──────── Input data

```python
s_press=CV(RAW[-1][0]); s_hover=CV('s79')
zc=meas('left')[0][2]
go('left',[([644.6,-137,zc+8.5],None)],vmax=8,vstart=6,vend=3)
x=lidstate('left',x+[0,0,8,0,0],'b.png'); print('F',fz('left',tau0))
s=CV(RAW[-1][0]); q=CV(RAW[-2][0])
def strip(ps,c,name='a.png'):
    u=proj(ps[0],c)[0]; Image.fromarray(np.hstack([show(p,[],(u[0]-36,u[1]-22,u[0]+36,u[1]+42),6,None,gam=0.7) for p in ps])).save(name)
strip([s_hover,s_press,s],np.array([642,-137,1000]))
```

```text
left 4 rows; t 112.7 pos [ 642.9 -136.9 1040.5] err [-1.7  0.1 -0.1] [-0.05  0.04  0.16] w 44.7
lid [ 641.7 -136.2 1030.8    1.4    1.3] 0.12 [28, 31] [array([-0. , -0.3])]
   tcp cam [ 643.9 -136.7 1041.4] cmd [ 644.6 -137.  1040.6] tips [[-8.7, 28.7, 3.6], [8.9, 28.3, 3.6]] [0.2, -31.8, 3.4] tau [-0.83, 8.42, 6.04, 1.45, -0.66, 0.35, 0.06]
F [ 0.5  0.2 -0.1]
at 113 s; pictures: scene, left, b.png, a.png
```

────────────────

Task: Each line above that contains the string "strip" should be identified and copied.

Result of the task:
def strip(ps,c,name='a.png'):
strip([s_hover,s_press,s],np.array([642,-137,1000]))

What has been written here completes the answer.